Un multisegment compact remarquable à prix d’intermédiaire

Un multisegment compact remarquable à prix d’intermédiaire

Le segment à popularité croissante des multisegments compacts complique les choses à Ford. Trois versions composent la gamme de l’Escape 2017 : la S de base, la SE intermédiaire et la Titanium haut de gamme. Malgré le style extérieur révisé de cette année, comprenant un nouvel ensemble décor sport, de petites modifications à l’intérieur (des porte-gobelets à « doigts »), un moteur turbocompressé à quatre cylindres de 1,5 litre nouvellement livrable et un moteur turbocompressé modifié à quatre cylindres de 2,0 litres d’une puissance accrue, l’Escape semble peiner à maintenir sa quatrième place au classement des ventes en Amérique du Nord (derrière le Toyota RAV4, le Honda CR-V et le Nissan Rogue). Pourquoi donc? Un système de suivi de voie, un détecteur de somnolence du conducteur (aux États-Unis) et un régulateur de vitesse adaptatif avec alerte de prévention de collision et servofrein font désormais partie des caractéristiques de sécurité. Si l’on considère les véhicules les plus récents qui visent la cote Meilleur choix sécurité+ de l’IIHS, même ces nouveautés ne sont pas très novatrices. En effet, la sixième place d’un Escape SE 2017 modérément équipé dans notre récent Grand Essai de petits multisegments 2016-2017 prouve à quel point ce segment bouillonnant est devenu concurrentiel. Que se passerait-il donc si l’on prenait en considération un Escape Titanium à traction intégrale haut de gamme avec le meilleur moteur offert sur ce modèle?

Tenter le tout pour le tout

Passez à l’Escape Titanium à traction intégrale (37 789 $) avec moteur EcoBoost de 2,0 litres d’une puissance de 245 chevaux et vous vous retrouvez soudainement au-dessus de la mêlée. L’équipement de série regroupe, entre autres choses, des vitres teintées, des jantes en alliage de 18 pouces, un porte-bagages, un hayon à commande électrique activé par le pied, le système d’entrée et de démarrage sans clé, une fonction d’ouverture/de fermeture à un bouton pour toutes les vitres, des rétroviseurs extérieurs chauffants, un rétroviseur à gradation automatique, un éclairage intérieur ambiant, des sièges avant chauffants en cuir à réglage électrique à 10 voies (fonction de mémorisation pour le siège conducteur) et un système audio Sony de 350 watts avec 10 haut-parleurs et radio satellite.

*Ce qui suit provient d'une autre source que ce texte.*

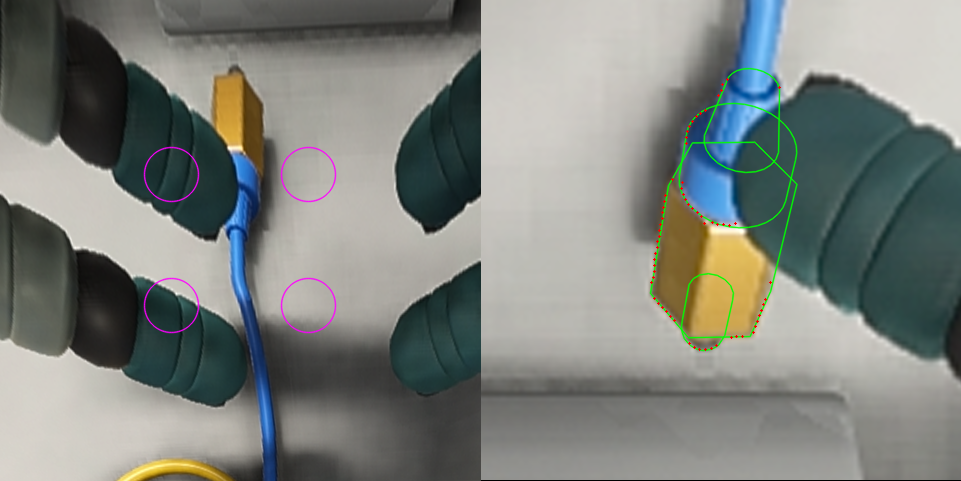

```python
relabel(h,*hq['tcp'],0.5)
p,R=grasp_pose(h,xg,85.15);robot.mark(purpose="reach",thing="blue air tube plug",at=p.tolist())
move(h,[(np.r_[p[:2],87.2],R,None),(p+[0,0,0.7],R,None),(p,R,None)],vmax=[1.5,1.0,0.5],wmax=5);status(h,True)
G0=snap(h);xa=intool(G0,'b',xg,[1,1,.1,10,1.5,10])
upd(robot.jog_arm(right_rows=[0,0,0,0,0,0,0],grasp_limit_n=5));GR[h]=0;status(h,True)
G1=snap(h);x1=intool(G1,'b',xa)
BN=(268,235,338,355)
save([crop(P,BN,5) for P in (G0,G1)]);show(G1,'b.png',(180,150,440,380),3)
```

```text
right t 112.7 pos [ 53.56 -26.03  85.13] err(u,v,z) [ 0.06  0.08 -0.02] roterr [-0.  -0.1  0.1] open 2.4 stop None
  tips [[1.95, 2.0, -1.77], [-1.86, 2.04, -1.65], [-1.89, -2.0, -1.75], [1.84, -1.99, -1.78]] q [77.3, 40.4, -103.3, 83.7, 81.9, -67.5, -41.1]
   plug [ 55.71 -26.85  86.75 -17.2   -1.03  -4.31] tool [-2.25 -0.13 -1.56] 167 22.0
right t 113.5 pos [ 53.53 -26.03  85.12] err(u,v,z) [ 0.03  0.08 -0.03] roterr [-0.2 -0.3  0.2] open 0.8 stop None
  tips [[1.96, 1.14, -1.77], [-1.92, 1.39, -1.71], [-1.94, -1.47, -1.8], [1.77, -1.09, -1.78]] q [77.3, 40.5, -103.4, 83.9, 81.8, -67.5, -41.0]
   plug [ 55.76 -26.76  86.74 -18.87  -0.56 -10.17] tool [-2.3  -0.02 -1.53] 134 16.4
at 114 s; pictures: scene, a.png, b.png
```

Notre modèle d’essai américain s’est hissé encore plus haut avec une peinture métallique (450 $), un toit ouvrant à deux panneaux (1750 $), le système SYNC 3 à écran de navigation tactile à commande vocale (795 $ US, de série au Canada), un régulateur de vitesse adaptatif avec avertisseur de collision et servofrein (595 $ US), des jantes de 19 pouces (650 $) et l’ensemble d’équipement 301A (1995 $ US pour des phares bixénon à éclairage à DEL distinctif, des phares à feux de route automatique, un stationnement assisté amélioré avec stationnement en parallèle, sortie de stationnement, stationnement perpendiculaire et système de détection à l’avant et à l’arrière, un volant chauffant, une alerte de sortie de voie, une aide au suivi de voie, des essuie-glaces automatiques et un élément de chauffage supplémentaire). Bref, on peut dire qu’il était équipé. Le total global avec tous ces ajouts? 39 010 $ US. À titre de référence, un Ford Explorer de base avec traction se vend à 35 039 $ et un Explorer XLT intermédiaire à traction intégrale vaut 42 239 $.

Une dynamique inspirante

Malgré le prix, de la version S de base en passant par la SE jusqu’à la Titanium haut de gamme, le châssis d’inspiration européenne et la direction précise de l’Escape 2017 sont notoirement extraordinaires. « L’excellence du châssis de Ford est évidente », a déclaré Jason Cammisa. Comme l’Escape était équipé de jantes de 19 pouces en option et de pneus adhérents, Jonny Lieberman a même été jusqu’à dire qu’il se conduit « vraiment comme une voiture à hayon de performance; il va sans dire que Ford Europe y a apporté sa touche d’une façon ou d’une autre ». Après avoir poussé l’Escape à ses limites, Scott Evans a louangé le châssis neutre. « De légers sous-virages par-ci par-là, mais rien de dramatique », a-t-il estimé. « Des réactions linéaires et prévisibles en plus d’une adhérence suffisante pour s’amuser un peu. »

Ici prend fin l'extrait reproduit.